Although 2009 was undoubtedly a busy and memorable year in the world of New York lawyer ethics — with developments ranging from the adoption of the New York rules of Professional Conduct to the litigation with the Federal Trade Commission over the application of its “Red Flags” rule to lawyers — it was also an eventful year in judicial ethics. The New York State Advisory Committee on Judicial ethics (Committee) received well over 200 formal inquiries from judges around the state, to say nothing of the hundreds of other informal requests for advice that came over the court system’s judicial ethics helpline. In this article, I will lay out some of the more interesting developments in judicial ethics from formal opinions the Committee issued during 2009. All of the Committee opinions discussed below (cited in the form ACJE Opinion ____) can be found in their entirety, free, on the New York State Unified Court System’s website, http://www.nycourts. gov/ip/ACJE/index.shtml (last visited Dec. 4, 2009). [Editors Note: Although many of the opinions described below have a citation reflecting a 2008 date, they were all issued in calendar year 2009].

Disqualification Issues

Whether a judge is ethically permitted to hear a case, or instead must be disqualified from participation, is an issue that interests lawyers for many reasons. This year’s United States Supreme Court decision in Caperton v. A.T. Massey Coal Co., __ US __, 129, SCt 2252 (2009) has served as a lightning rod for many court watchers and would-be reformers. Although the Committee has not been presented with facts similar to those in Caperton, the Committee nonetheless issued several opinions giving judges guidance on whether or not to preside over a case.

In Opinion 08-212, the Committee addressed whether a judge whose first cousin was the Corporation Counsel for a local municipality must disqualify whenever any assistant corporation counsel from that office appeared in the judge’s court. The Committee noted that the rules governing Judicial Conduct bar a judge from “allow[ing] family, social, political or other relationships to influence the judge’s judicial conduct or judgment” and require a judge to disqualify when “the judge knows that a person related to the judge within the fourth degree of relationship is acting as a lawyer in the proceeding.” [ACJE Opinion 08-212, citing 22 NYCRR 100.2(B) and 100.3(e)(1)(e).]

The Committee cited a past opinion in which it had concluded that a judge must disqualify when assistant district attorneys from the office in which the judge’s sibling is the District Attorney appear before the judge. [ACJE Opinion 07-216.] The Committee also cited a precedent which decided that the judge must disqualify where an assistant corporation counsel from an office in which the judge’s spouse is a deputy chief corporation counsel appears in the judge’s court. [ACJE Opinion 98-29.] Relying on these prior opinions, the Committee advised that it could “discern no basis to differentiate between a spouse, a sibling, or a first cousin — all of whom are within the fourth degree of relationship. … Accordingly, the judge is disqualified, subject to remittal where that is possible. … If either an assistant Corporation Counsel in his/her cousin’s office or the municipality that office serves appears before the judge.” [ACJE Opinion 08-212.]

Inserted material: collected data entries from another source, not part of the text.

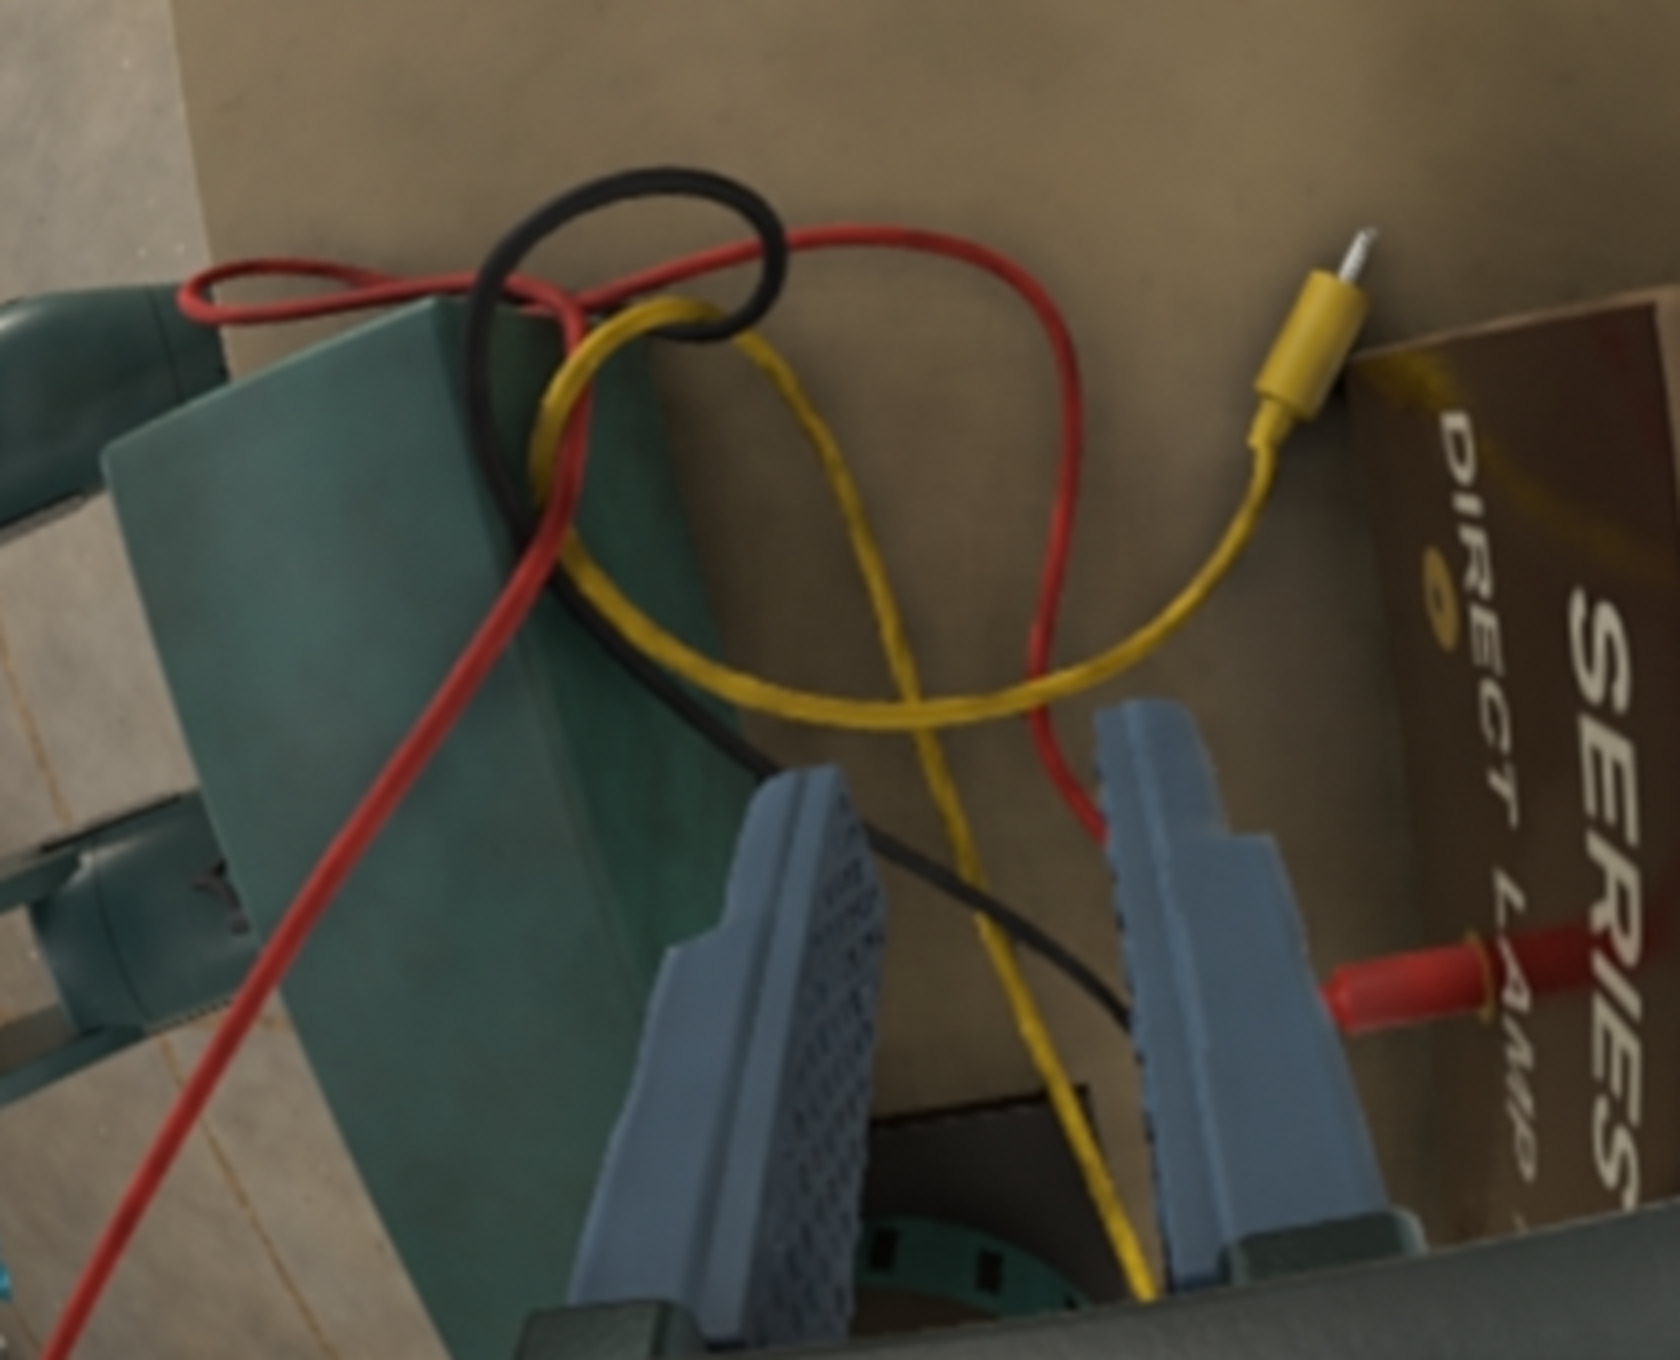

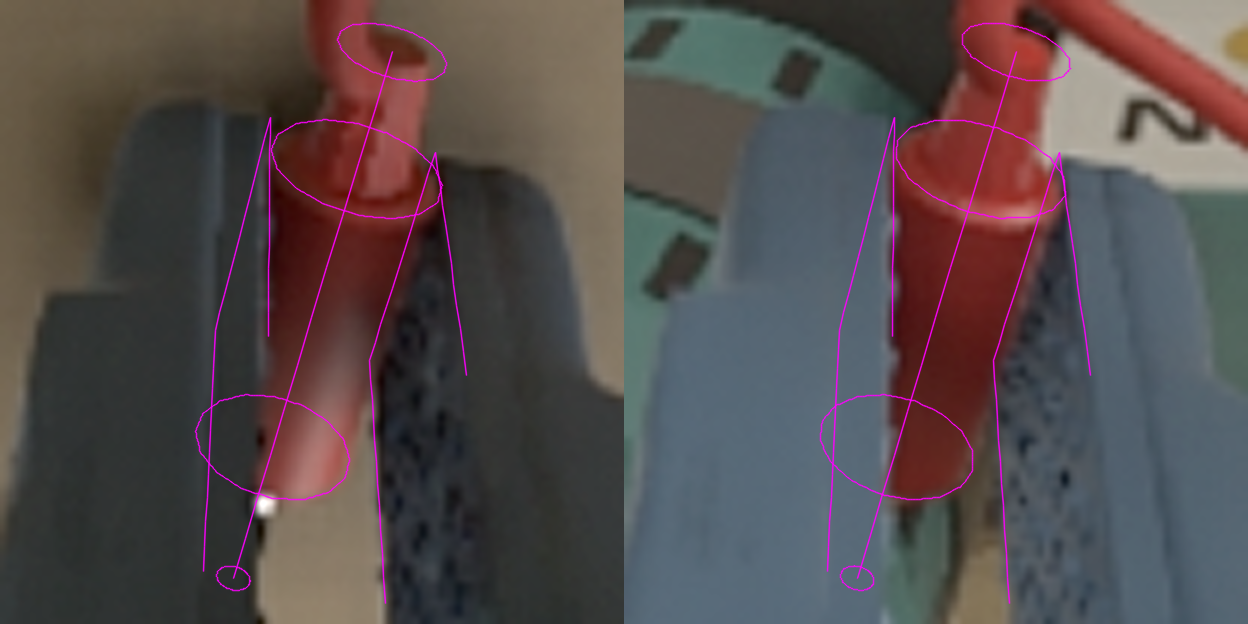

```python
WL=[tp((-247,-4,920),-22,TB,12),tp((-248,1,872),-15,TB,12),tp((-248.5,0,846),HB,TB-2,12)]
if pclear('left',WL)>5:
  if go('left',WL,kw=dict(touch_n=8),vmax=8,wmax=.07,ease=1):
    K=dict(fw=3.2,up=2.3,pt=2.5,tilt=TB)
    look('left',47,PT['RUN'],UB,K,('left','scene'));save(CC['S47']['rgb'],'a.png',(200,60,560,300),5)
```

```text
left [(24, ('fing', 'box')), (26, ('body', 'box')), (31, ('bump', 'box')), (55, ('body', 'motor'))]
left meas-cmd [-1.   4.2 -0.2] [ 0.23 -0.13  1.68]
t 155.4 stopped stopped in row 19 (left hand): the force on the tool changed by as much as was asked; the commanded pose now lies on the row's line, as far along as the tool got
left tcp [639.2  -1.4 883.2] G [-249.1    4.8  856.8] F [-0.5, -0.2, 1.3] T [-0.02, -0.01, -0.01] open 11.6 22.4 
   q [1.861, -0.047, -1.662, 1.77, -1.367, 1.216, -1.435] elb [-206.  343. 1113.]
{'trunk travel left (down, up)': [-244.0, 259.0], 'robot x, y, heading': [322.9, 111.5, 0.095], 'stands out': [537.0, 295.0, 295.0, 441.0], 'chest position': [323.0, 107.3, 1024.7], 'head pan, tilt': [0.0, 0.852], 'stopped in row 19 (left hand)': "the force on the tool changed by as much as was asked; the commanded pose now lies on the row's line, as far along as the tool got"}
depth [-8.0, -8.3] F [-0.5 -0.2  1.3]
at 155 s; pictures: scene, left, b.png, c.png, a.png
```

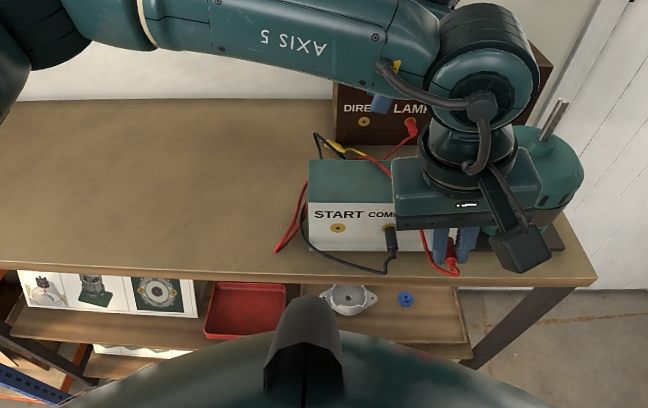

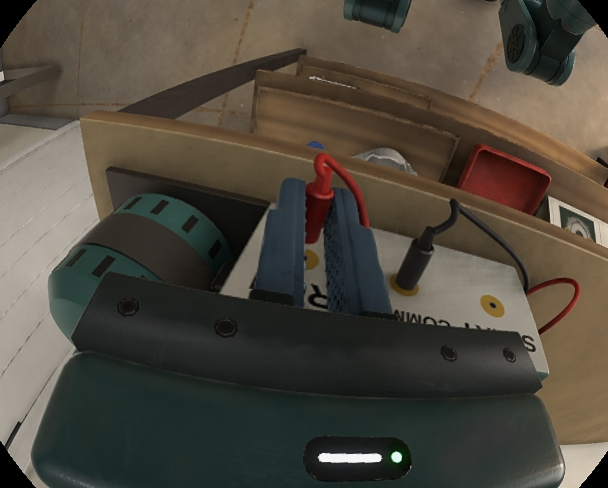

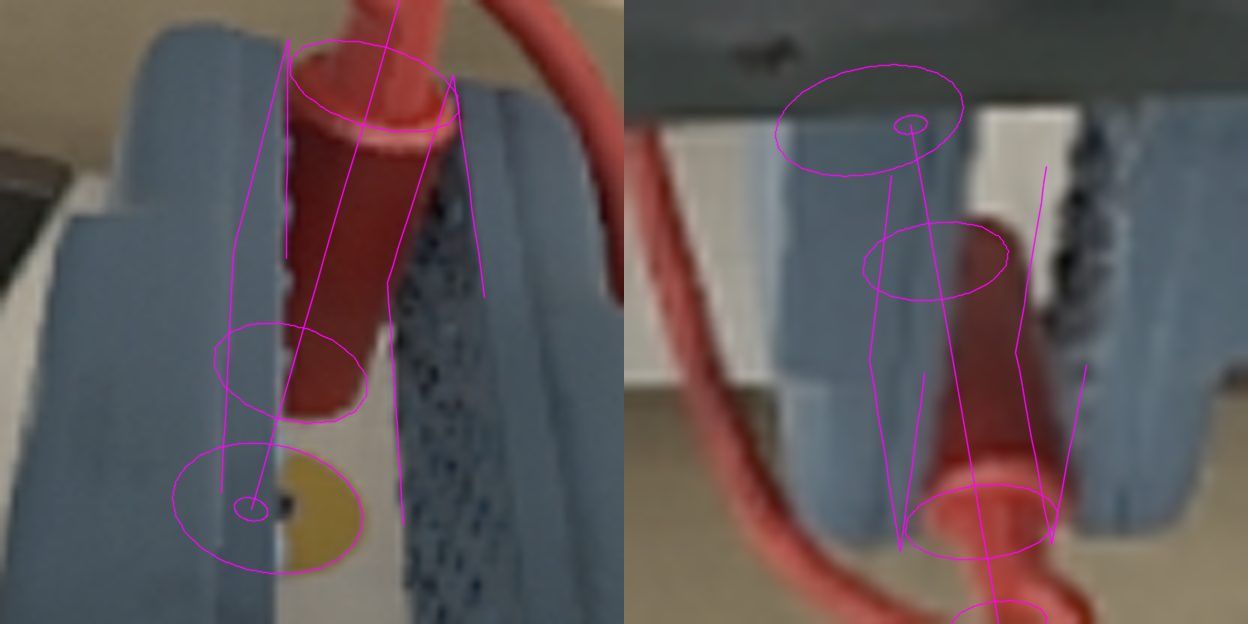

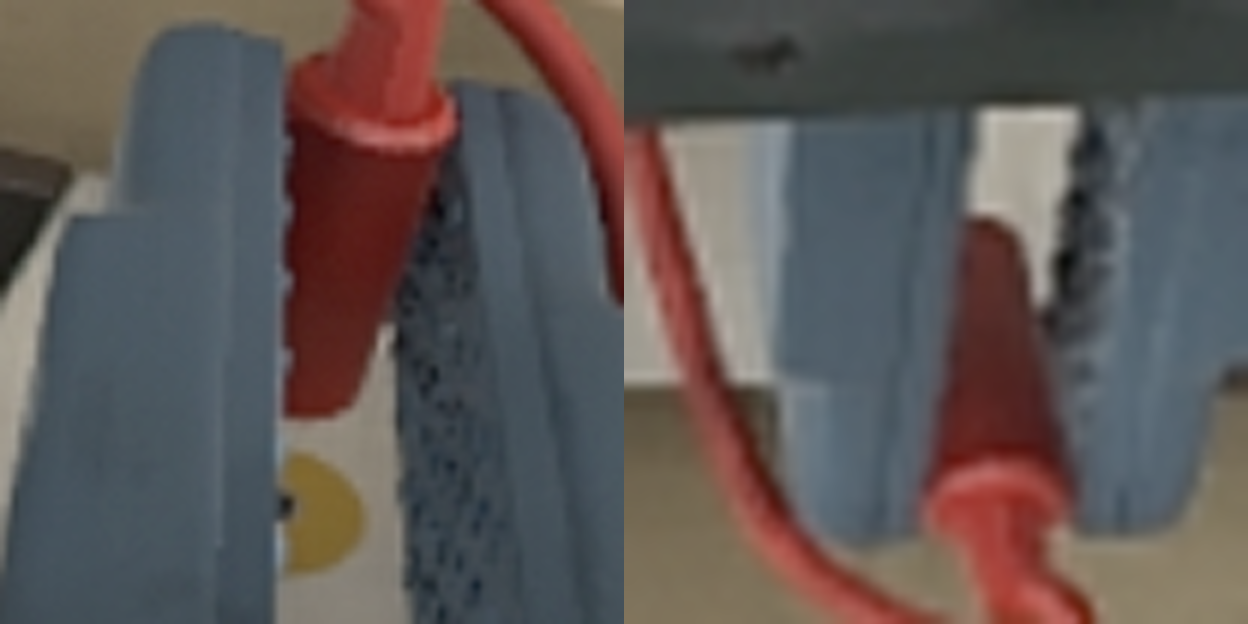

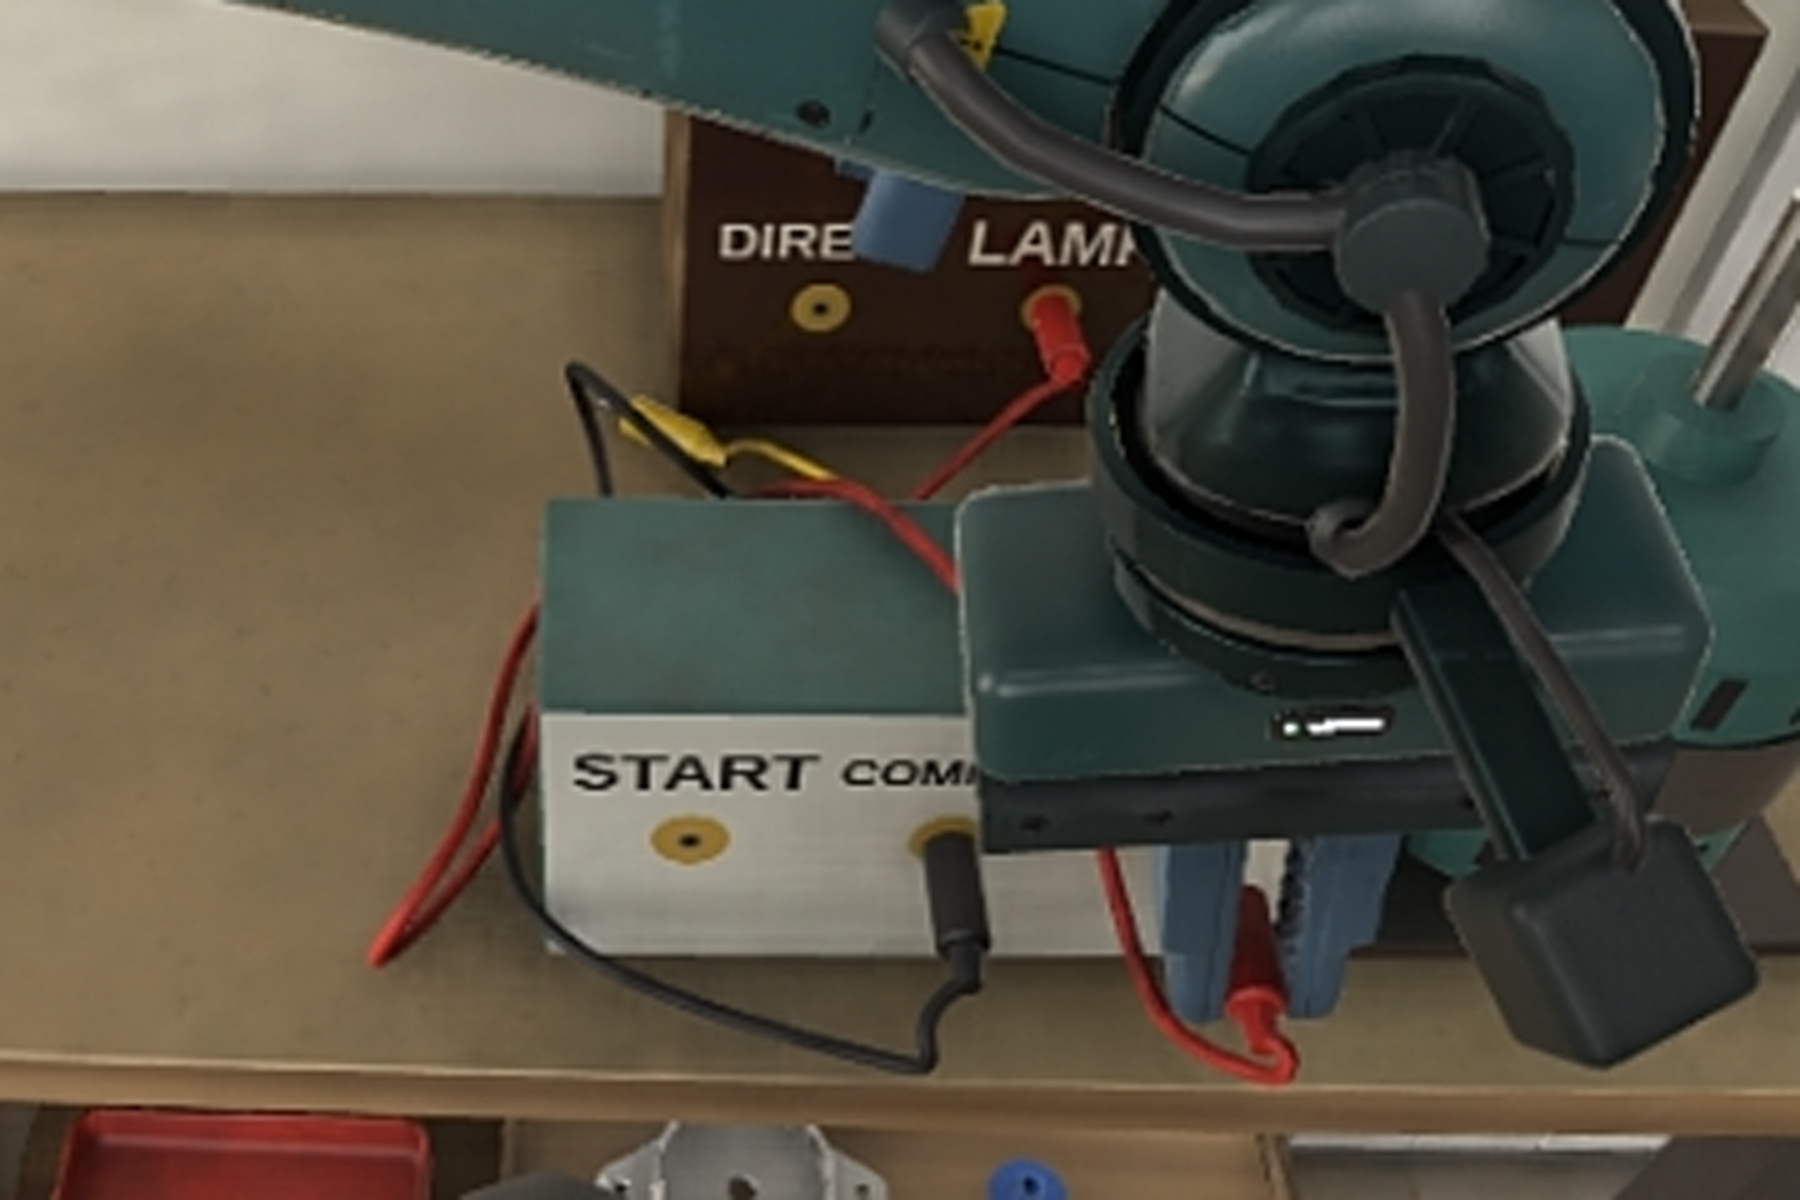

In another opinion, the Committee addressed a related issue — when and under what circumstances a judge must disqualify where an attorney appearing before the judge has filed a disciplinary complaint against the judge. In Opinion 08-36, the Committee reiterated its long-standing rule that when a lawyer files a complaint with the Commission on Judicial Conduct (CJC) against a judge, the judge need not disqualify solely for that reason. (But, if the judge believes it impossible to remain impartial in this circumstance, disqualification is still required). If, however, the CJC issues formal charges against the judge based on the lawyer’s complaint, the judge must disqualify when the lawyer appears in the judge’s court. Although unlikely given the circumstances, disqualification for this reason would be subject to remittal — a procedure that permits a judge to continue to preside despite disqualification after full disclosure of all relevant facts and the parties’ and their lawyers’ consent. [ACJE Opinion 08-36.] There are sound reasons for this rule: if a judge must disqualify solely because a lawyer files a complaint with the CJC, lawyers could “judge shop” whenever they or their clients are dissatisfied with a judge’s ruling.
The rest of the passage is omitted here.